8. Manure Management
Regularly remove and properly store manure to limit pathogen exposure – especially for young animals. Clean housing prevents buildup and bacterial spread.
9. Vector Control
Control pests by using bait and monitoring systems for rodents and insects. Keep feed areas and prevent birds from nesting inside barns.
10. Feed and Water
Feed and water sources are common disease carriers. Clean waterers frequently and remove spilled feed that attracts pests or wildlife.
How Diseases Spread
Diseases can enter your farm in more ways than you might expect:
- Wildlife or stray animals wandering into livestock areas
- Contaminated feed, water or supplies
- Vehicles and equipment used at multiple farms
- Human contact, such as visitors or neighbors with livestock
- Improper waste disposal or manure buildup
- New additions introduced without health checks or quarantine
Recognizing these risks is the first step in breaking the cycle of transmission.
Benefits of Biosecurity for Livestock Operations
- Protects animal health: Less disease means lower medical costs and fewer antibiotics.
- Economic stability: Preventing outbreaks avoids major losses and keeps production consistent.
- Regulatory compliance: Meets local and national livestock health standards.
- Public health protection: Reduces the risk of zoonotic diseases that can affect humans.
Mastering Livestock Biosecurity: The Three Core Principles
1. Isolation – Your First Line of Defense
Keep new, sick, or exposed animals separate from the main herd.
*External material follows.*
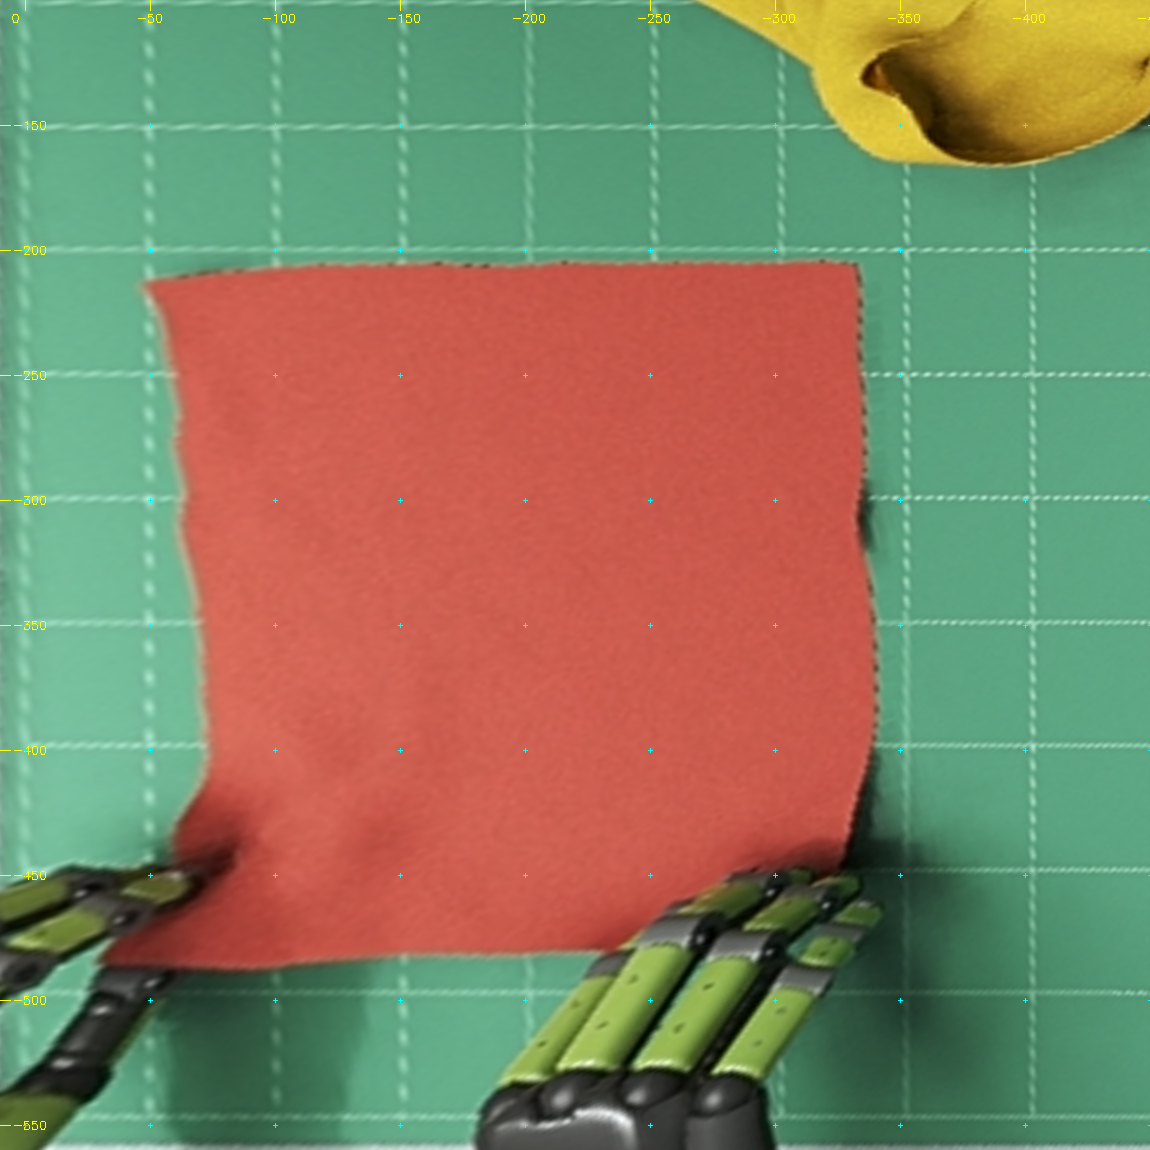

Designate a quarantine area for new arrivals and a separate sick bay for animals showing signs of illness. These zones act as “checkpoints” to protect your entire operation.
2. Traffic Control – Managing Movement
Every visitor, vehicle, and piece of equipment has the potential to carry disease. Implement entry protocols like:
- Disinfecting stations for boots and tires
- Visitor logs and restricted access zones
- Clearly marked animal areas
Good traffic control keeps external threats outside your operation’s borders.
3. Sanitation – The Foundation of Health
Pathogens thrive in dirty conditions. Regular cleaning, proper manure management, and clean drinking water prevent disease and promote long-term herd health. Consider modern treatment methods, such as advanced oxidation processes (AOP), to reduce pathogens before they ever reach your animals.
A Healthy Farm Starts with a Healthy Plan
Biosecurity isn’t just for large operations – it’s for anyone who values their animals, their livelihood, and the people who rely on what they produce. By putting proactive measures in place today, you protect tomorrow’s herd and ensure the sustainability of your operation for years to come.